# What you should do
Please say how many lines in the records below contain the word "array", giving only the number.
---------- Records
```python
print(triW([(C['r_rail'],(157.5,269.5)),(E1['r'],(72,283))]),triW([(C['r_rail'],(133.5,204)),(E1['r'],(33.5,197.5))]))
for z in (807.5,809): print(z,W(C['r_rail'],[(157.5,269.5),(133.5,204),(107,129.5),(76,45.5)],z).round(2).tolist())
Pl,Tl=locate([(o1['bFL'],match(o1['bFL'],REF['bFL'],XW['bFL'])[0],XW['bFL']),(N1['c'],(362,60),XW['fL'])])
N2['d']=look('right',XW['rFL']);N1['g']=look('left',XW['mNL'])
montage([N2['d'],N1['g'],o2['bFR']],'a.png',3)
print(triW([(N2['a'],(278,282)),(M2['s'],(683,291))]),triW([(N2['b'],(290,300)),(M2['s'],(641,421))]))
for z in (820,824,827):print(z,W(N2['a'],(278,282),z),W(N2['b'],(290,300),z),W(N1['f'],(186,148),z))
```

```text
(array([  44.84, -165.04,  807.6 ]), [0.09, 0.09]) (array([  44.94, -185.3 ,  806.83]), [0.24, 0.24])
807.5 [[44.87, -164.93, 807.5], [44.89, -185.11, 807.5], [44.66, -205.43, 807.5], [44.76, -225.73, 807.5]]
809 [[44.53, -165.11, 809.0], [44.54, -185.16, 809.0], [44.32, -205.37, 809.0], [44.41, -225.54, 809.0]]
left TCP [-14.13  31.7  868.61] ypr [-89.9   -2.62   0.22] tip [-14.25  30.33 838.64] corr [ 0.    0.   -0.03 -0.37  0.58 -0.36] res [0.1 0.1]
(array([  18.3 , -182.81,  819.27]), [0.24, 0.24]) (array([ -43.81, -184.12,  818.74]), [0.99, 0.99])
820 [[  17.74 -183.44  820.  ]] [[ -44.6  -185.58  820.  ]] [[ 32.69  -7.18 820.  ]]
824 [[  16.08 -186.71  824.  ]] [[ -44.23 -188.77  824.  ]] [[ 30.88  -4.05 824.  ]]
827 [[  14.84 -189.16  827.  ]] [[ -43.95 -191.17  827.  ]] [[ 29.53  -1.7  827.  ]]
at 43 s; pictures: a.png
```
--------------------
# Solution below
2